- Born: David Samuel Levinson 1969 (age 56–57)
- Education: Columbia University The New School (MFA)
- Occupation: Short story writer;

= David S. Levinson =

American novelist

David Samuel Levinson (born 1969) is an American short story writer and novelist.

Levinson studied creative writing at Columbia University and holds a MFA from The New School.

His first novel, Antonia Lively Breaks the Silence, published by Algonquin Books, was released on June 4, 2013.

His second novel, Tell Me How This Ends Well, was published in April 2017 by Hogarth, an imprint of the Crown Publishing Group at Penguin Random House. The novel deals with the Jacobson family who gather together over Passover in L.A. The novel is set in a near-distant future, which is rife with anti-Semitism and terror.

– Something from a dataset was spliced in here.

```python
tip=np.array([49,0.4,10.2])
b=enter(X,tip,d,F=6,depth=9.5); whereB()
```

He has been nominated several times for the Pushcart Prize and has received multiple fellowships from Yaddo, the Jentel Foundation, Ledig House, the Santa Fe Arts Institute, and the Sewanee Writers’ Conference. In 2008 to 2009 he served as the Emerging Writer Lecturer at Gettysburg College. In 2011, he won the Marguerite & Lamar Smith Fellowship for Writers. From 2013 to 2015, he served as the Fellow in Fiction at Emory University. He won an award for his fiction in The Atlantic Monthly and has published stories in slushpile, Prairie Schooner, The Brooklyn Review, Post Road, and West Branch.